Я не ответила, продолжая наблюдать за входной дверью. Одна за другой приходили официантки. Узнав меня, они улыбались и здоровались. Приветливые девушки, а ведь я наверняка казалась им странной: старуха, которая каждый вечер одна-одинешенька ужинает в модном ресторане.
Уже без четверти семь. Не выдержав, я обратилась к ее боссу:
– Гортензия сегодня запаздывает?
– Гортензия? – удивился он.
– Простите, Эмманюэль…
У меня сердце упало, пока я произносила это мерзкое имя.
– Эмманюэль сегодня вечером здесь не работает, она никогда не выходит по выходным. Будет только в понедельник.
В голову мне пришел единственный вопрос: «Почему она соврала и так меня унизила?»
Понедельник… Вряд ли у меня получится дождаться понедельника.
Я вышла. Но оказалось, что я забыла расплатиться, и мне пришлось тут же вернуться, чтобы оставить на стойке десять евро, и я услышала, как ее босс сказал, что, мол, не стоило труда. Да что он о себе возомнил, идиот? Принял меня за нищенку, которая уходит не заплатив?
Мне хотелось одного – скорее позвонить Изабелле; у нее наверняка найдутся слова, которые помогут мне победить отчаяние, облегчат обрушившуюся на меня страшную тяжесть – предательство дочери. Слова Изабеллы помогут вытравить из памяти то, что я себе навыдумывала об этом незабываемом дне.
19
София
Но Изабелле не удалось справиться с моей тревогой. Слова подруги лишь подстегнули мою обиду. И грубым тоном, каким я никогда с ней не говорила, я велела ей перестать нести всякую хрень. Надо же было довести меня до такого! Вообще-то я терпеть не могу бранных словечек – хорошие манеры и вежливость родители прививали нам с раннего детства. И мне до смерти не забыть, как сурово наказывали нас с братьями за промахи.
Именно так я собиралась воспитывать дочь, если бы это чудовище не вырвало ее из моей жизни. Помню, как однажды я наградила Гортензию звучным шлепком, когда она, уронив куклу, произнесла слово «дерьмо». Это был единственный раз, клянусь, когда я подняла на дочь руку. После этого, видя ее слезы, я почувствовала себя настолько виноватой, что всю ночь не сомкнула глаз.

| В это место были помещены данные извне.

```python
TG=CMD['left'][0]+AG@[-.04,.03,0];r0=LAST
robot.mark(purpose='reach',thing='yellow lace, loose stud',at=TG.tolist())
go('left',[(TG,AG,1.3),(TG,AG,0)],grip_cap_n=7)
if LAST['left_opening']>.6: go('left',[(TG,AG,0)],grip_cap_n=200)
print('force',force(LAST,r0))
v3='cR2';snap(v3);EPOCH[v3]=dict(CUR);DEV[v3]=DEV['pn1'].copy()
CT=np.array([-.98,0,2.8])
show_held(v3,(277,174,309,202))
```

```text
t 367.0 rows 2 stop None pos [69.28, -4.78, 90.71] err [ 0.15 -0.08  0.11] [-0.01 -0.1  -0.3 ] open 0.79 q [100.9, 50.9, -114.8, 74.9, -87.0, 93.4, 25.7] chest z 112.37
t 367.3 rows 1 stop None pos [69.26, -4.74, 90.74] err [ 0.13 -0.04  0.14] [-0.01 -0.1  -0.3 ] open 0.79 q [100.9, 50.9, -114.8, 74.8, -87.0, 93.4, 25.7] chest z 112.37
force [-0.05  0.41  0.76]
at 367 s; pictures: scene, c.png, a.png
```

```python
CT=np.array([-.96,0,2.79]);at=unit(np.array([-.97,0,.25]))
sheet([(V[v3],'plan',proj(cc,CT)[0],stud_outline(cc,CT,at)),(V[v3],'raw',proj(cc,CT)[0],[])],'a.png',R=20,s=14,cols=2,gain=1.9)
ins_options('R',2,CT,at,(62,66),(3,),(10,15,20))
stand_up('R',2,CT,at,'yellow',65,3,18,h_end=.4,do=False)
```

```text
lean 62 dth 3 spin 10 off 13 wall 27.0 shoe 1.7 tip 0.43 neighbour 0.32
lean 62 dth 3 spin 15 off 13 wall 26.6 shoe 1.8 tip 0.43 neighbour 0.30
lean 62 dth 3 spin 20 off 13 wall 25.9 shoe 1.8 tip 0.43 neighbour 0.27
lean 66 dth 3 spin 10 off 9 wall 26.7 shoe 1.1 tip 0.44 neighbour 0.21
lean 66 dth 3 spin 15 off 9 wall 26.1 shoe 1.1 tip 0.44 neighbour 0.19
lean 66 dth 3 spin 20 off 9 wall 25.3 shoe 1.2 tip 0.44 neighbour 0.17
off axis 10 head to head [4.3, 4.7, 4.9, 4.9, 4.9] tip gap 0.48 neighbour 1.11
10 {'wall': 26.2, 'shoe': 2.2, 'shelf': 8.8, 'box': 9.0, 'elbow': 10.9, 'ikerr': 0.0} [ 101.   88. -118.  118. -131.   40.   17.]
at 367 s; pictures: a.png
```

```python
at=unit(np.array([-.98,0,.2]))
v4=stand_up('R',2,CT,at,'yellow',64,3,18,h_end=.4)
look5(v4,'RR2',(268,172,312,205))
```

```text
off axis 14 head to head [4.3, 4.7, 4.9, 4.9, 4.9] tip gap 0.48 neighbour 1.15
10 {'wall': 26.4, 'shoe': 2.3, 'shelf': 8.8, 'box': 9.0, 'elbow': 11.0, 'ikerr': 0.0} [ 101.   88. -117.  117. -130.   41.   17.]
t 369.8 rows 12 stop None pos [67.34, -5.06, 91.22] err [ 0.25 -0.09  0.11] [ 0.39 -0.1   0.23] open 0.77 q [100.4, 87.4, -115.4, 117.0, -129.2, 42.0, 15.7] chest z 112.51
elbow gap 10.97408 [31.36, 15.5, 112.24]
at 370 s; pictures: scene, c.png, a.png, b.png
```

Тем вечером грубость вырывалась у меня сама собой:
– Хватит, прекрати, перестань нести всякую хрень!
Разве я могла выбросить из головы то, что во второй раз теряла свою дочь? Вот что я пыталась до нее донести:
– Ясно как день, что Гортензия рассказала о нашей встрече Сильвену. Кто знает, что этот негодяй придумал, чтобы отговорить ее прийти. Другого быть не может. Появись у нее срочное дело, она извинилась бы, позвонила, ведь она всегда такая любезная и предупредительная.